怀念父亲(□朱玉富)

朱玉富 发表于2017-02-20 18:34:06
    夏日的雨点有节奏地打在雨棚上,时密时稀,细密小雨氤氲着我潮湿的记忆,我凝视着镜框里62年前的老照片,回忆的闸门豁然打开。那是1955年,参加抗美援朝的叔叔回国,父亲参加蒙阴县第一届人民代表大会之后,与二叔相约故乡相聚的老照片。

    日月如梭,似水流年,父亲、叔叔相继过世。3个哥哥也都步入古稀之年。父亲早年参加莱芜抗日游击队,抗战胜利后又参加解放战争,1949年南下参加湘西剿匪。曾在蒙阴县工作的父亲后来调回庙子供销联社任联社社长。

    也许受父亲叔叔参加革命影响,1961年大哥报名到黑龙江参军,在鸭绿江修桥时掉到江里,差点要了大哥的命,三哥和六弟也分别成为黑龙江军区珍宝岛地区2818部队和北京武警六支队的一名光荣的人民解放军。我与父亲聚少离多,也许是干社长工作的缘故,他总是很严肃,很少笑。因我们兄弟6个出了3个“抗战”的,每每谈起这些,父亲深感骄傲和自豪。我们建议父亲写革命回忆录,父亲总是摇头说:“都是些陈芝麻烂谷子的事情,记得不那么清楚了。”想到父亲有高血压、血糖高病,我们再也没强求。后来才知道,也不完全是身体原因。回忆往事让他伤心。

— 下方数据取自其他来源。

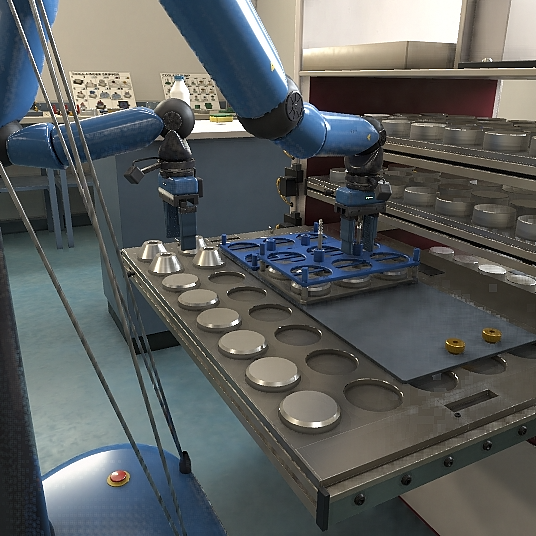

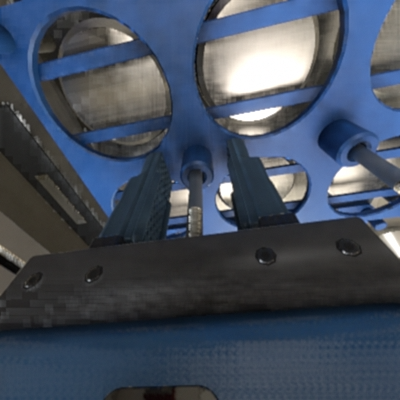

    当年在莱芜大队的生死战友,一起北上博山,一起参加抗日战争,有些人倒在了敌人的枪口下。那次正在阁楼站着吃饭,“呯!呯”枪声,两个战友应声倒下(身体暴露窗口所致)。“小日本的枪准着呐,枪响见血”,曾有一个姓刘的副队长埋怨说,“让你们坐下不坐下,这回让你们刮着旋风回家”。父亲说着潸然泪下,见他悲伤,怕他激动,血压高承受不了,我劝他别讲了,父亲久久才回过神来。父亲过世前两年,断断续续讲了一些当年莱芜口镇打游击的往事。他说,斗争严酷,早上分头执行任务,晚上有时就见不到面了,流血、受伤、牺牲,时常发生。敌强我弱,东奔西跑,住无定所,有时一个晚上转移几次,甩开敌人。饿肚子是常有的事。保存自己消灭敌人,在转移中找机会打击敌人,除汉奸,入村入户发动群众筹粮筹款支援主力部队,动员年轻人参军参战。那时就认准一个理:铁心跟党走,抗战必胜。革命一定会成功。再苦再难,上刀山下火海也敢闯。

    一次回去,见父亲心情好,聊起山东地下省委派李奇到莱芜开展工作之事,同志们以围墙为依托与敌人激战,增援游击队还未赶到,参加会议的同志子弹打光,全部壮烈牺牲。讲到这里,父亲神色凝重。我不解地问:“秘密会议敌人怎么得到消息的。”父亲闭目思索一会儿,摇头说,究竟是叛徒出卖?还是泄密?他也说不清楚。父亲装上一烟袋旱烟,想起了一个游击队员,这人外号叫二愣子(莱芜话是傻的意思)。这人其实一点也不傻,壮实,憨厚,用双枪弹无虚发,打仗很勇敢,也牺牲了。蓦然,我脑际浮现《铁道游击队》电影里双枪鲁汉的勇猛形象。我插话说:“他可能负责保卫开会同志。”父亲点头,长叹一声。过好大一会儿,见父亲平静下来,又问起当年莱芜战役之事。父亲起身找出一张山东地图展放在茶几上,指着地图说:“日本鬼子以炮楼为据点,时不时窜到村里抢劫烧杀。县大队闻讯追歼,鬼子乘机逃口镇据点,当时的高粱地成了敌人的天然屏障,最后县武工队采取白天休整,晚上出动,终于把盘踞在口镇的日伪军全歼残匪。说到这里,父亲脸上有了难得的笑容。

    每逢清明、十一和父亲叔父的忌日,我都要让妻子备上炒菜、水酒、纸钱到父亲坟前祭奠父亲的在天之灵,让思念和泪水随着袅袅香烟化作热望的追忆。在纪念中国人民抗日战争胜利70周年之际,我们缅怀父亲和那些为国捐躯的革命先烈,牢记父亲的教诲,珍惜今天来之不易的幸福生活,继承和发扬革命优良传统,弘扬革命精神,为振兴中华,实现伟大的中国梦而奋斗。